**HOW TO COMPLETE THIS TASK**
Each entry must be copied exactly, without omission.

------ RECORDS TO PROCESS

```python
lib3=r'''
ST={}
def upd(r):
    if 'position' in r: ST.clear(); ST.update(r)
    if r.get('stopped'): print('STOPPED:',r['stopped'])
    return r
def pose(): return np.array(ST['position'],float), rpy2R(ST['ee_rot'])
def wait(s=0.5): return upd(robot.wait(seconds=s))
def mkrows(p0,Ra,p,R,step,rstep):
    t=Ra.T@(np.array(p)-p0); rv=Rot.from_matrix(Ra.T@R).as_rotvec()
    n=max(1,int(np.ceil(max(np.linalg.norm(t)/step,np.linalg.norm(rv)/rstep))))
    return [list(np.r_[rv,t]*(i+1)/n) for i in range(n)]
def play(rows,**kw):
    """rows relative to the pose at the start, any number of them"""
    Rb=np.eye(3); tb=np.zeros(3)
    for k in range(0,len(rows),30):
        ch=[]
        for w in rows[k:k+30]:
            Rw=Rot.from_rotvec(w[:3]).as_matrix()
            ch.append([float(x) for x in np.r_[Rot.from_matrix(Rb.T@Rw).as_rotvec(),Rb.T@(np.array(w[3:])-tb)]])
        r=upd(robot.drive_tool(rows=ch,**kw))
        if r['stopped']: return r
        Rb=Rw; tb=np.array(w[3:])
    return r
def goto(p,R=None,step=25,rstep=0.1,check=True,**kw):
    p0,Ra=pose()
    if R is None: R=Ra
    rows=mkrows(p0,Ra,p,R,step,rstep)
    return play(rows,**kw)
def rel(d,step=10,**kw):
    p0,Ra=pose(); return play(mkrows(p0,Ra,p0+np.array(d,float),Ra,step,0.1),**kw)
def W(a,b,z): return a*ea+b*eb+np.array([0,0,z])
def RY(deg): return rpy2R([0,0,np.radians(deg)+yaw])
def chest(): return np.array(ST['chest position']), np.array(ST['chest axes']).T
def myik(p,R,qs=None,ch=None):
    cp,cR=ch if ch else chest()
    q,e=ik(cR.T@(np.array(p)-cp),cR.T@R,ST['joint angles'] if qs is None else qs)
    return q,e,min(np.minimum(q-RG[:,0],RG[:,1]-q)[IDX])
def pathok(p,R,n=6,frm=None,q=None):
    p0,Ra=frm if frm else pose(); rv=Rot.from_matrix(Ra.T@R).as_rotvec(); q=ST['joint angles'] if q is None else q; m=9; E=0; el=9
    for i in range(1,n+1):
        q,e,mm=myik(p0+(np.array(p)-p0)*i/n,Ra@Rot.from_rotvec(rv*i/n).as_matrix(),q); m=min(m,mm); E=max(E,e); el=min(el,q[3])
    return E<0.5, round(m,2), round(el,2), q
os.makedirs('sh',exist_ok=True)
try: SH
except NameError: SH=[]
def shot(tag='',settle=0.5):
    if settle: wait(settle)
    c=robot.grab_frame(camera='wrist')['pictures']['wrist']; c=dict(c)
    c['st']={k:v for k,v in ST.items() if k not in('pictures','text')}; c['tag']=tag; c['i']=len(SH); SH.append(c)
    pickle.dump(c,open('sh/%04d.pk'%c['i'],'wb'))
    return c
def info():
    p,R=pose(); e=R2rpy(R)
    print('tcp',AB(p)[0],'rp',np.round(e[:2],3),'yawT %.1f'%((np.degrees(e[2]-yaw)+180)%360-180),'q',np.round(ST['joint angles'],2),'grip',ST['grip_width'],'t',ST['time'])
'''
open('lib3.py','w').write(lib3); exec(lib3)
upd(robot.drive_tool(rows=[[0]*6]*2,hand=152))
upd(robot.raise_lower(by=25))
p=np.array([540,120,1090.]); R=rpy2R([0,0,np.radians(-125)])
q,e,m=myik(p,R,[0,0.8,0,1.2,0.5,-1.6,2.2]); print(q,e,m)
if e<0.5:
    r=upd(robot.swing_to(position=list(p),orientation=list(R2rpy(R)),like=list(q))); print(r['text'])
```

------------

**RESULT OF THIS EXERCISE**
```python
lib3=r'''
ST={}
def upd(r):
    if 'position' in r: ST.clear(); ST.update(r)
    if r.get('stopped'): print('STOPPED:',r['stopped'])
    return r
def pose(): return np.array(ST['position'],float), rpy2R(ST['ee_rot'])
def wait(s=0.5): return upd(robot.wait(seconds=s))
def mkrows(p0,Ra,p,R,step,rstep):
    t=Ra.T@(np.array(p)-p0); rv=Rot.from_matrix(Ra.T@R).as_rotvec()
    n=max(1,int(np.ceil(max(np.linalg.norm(t)/step,np.linalg.norm(rv)/rstep))))
    return [list(np.r_[rv,t]*(i+1)/n) for i in range(n)]
def play(rows,**kw):
    """rows relative to the pose at the start, any number of them"""
    Rb=np.eye(3); tb=np.zeros(3)
    for k in range(0,len(rows),30):
        ch=[]
        for w in rows[k:k+30]:
            Rw=Rot.from_rotvec(w[:3]).as_matrix()
            ch.append([float(x) for x in np.r_[Rot.from_matrix(Rb.T@Rw).as_rotvec(),Rb.T@(np.array(w[3:])-tb)]])
        r=upd(robot.drive_tool(rows=ch,**kw))
        if r['stopped']: return r
        Rb=Rw; tb=np.array(w[3:])
    return r
def goto(p,R=None,step=25,rstep=0.1,check=True,**kw):
    p0,Ra=pose()
    if R is None: R=Ra
    rows=mkrows(p0,Ra,p,R,step,rstep)
    return play(rows,**kw)
def rel(d,step=10,**kw):
    p0,Ra=pose(); return play(mkrows(p0,Ra,p0+np.array(d,float),Ra,step,0.1),**kw)
def W(a,b,z): return a*ea+b*eb+np.array([0,0,z])
def RY(deg): return rpy2R([0,0,np.radians(deg)+yaw])
def chest(): return np.array(ST['chest position']), np.array(ST['chest axes']).T
def myik(p,R,qs=None,ch=None):
    cp,cR=ch if ch else chest()
    q,e=ik(cR.T@(np.array(p)-cp),cR.T@R,ST['joint angles'] if qs is None else qs)
    return q,e,min(np.minimum(q-RG[:,0],RG[:,1]-q)[IDX])
def pathok(p,R,n=6,frm=None,q=None):
    p0,Ra=frm if frm else pose(); rv=Rot.from_matrix(Ra.T@R).as_rotvec(); q=ST['joint angles'] if q is None else q; m=9; E=0; el=9
    for i in range(1,n+1):
        q,e,mm=myik(p0+(np.array(p)-p0)*i/n,Ra@Rot.from_rotvec(rv*i/n).as_matrix(),q); m=min(m,mm); E=max(E,e); el=min(el,q[3])
    return E<0.5, round(m,2), round(el,2), q
os.makedirs('sh',exist_ok=True)
try: SH
except NameError: SH=[]
def shot(tag='',settle=0.5):
    if settle: wait(settle)
    c=robot.grab_frame(camera='wrist')['pictures']['wrist']; c=dict(c)
    c['st']={k:v for k,v in ST.items() if k not in('pictures','text')}; c['tag']=tag; c['i']=len(SH); SH.append(c)
    pickle.dump(c,open('sh/%04d.pk'%c['i'],'wb'))
    return c
def info():
    p,R=pose(); e=R2rpy(R)
    print('tcp',AB(p)[0],'rp',np.round(e[:2],3),'yawT %.1f'%((np.degrees(e[2]-yaw)+180)%360-180),'q',np.round(ST['joint angles'],2),'grip',ST['grip_width'],'t',ST['time'])
'''
open('lib3.py','w').write(lib3); exec(lib3)
upd(robot.drive_tool(rows=[[0]*6]*2,hand=152))
upd(robot.raise_lower(by=25))
p=np.array([540,120,1090.]); R=rpy2R([0,0,np.radians(-125)])
q,e,m=myik(p,R,[0,0.8,0,1.2,0.5,-1.6,2.2]); print(q,e,m)
if e<0.5:
    r=upd(robot.swing_to(position=list(p),orientation=list(R2rpy(R)),like=list(q))); print(r['text'])
```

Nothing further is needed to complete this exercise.